Yana se tourna vers Haruka.
– Qu'est-ce que tu en penses Haruka ? Dit-elle. On pourrait y aller ensemble la prochaine fois, ça serait une bonne idée, et puis on pourrait aussi demander à Yuzuha senpai de nous accompagner ?
– Oui, tu as raison ! S'exclama Haruka. Comme ça, on pourrait s'entraîner toutes les quatre et on deviendrait super fortes ! Je suis sûre qu'on peut remporter les éliminatoires haut la main si on fait beaucoup d'efforts !
Les épreuves qui allaient décider des équipes qui s'affronteraient au tournoi national allaient bientôt commencer et Nanao, le bras droit de Yuzuha au club de kyūdō, ne manquait jamais une occasion de le rappeler aux jeunes recrues.
– Cette année, le titre est à notre portée ! Disait-elle.

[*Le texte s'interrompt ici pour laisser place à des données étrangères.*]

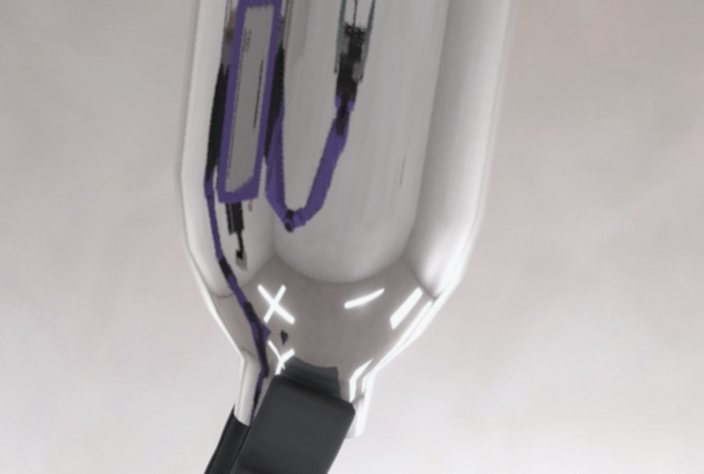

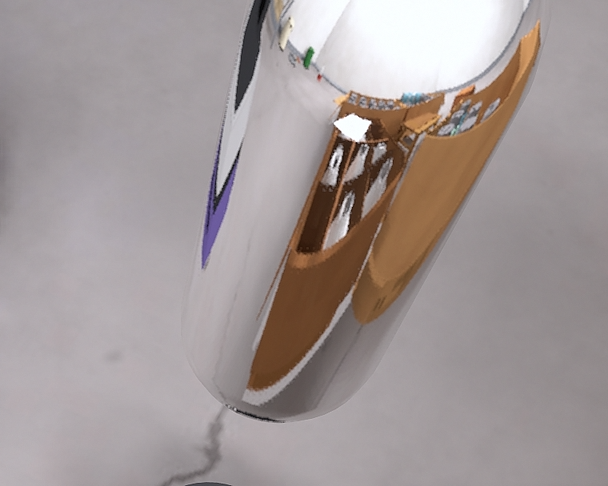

Ne lâchez rien et on y arrivera ! Kazemai n'a qu'à bien se tenir !
Elle leur avait raconté à tous la désillusion qu'avait connu le club quelques mois plus tôt lorsque l'éternel adversaire de Ikubunkan, le lycée Kazemai, leur avait soufflé la victoire en quart de finale de la coupe.
Les trois adolescentes arrivèrent au pied des escaliers.
– Dis-moi Yukino, reprit Yana, tu n'aurais pas un conseil à nous donner pour que l'on progresse, comment est-ce que tu fais toi par exemple pour ne jamais manquer la cible ?
Yukino réfléchit.
– En fait, dit-elle, je ne me préoccupe pas vraiment de la cible.
– Comment ça ? S'étonna Haruka.
– Je ne saurais pas trop l'expliquer, dit Yukino. Mais disons que ce que je cherche à atteindre c'est une sorte d'équilibre intérieur, de paix. Lorsque je me sens calme, un peu comme la surface d'un lac, la flèche atteint naturellement la cible.
Yana et Haruka gardèrent le silence, surprises. Elles ne s'étaient pas attendues à cette réponse.
– En fait, dit Haruka, c'est toujours comme une cérémonie pour toi.
Yukino sourit.
– C'est ça, dit-elle, je ne connais pas d'autre kyūdō.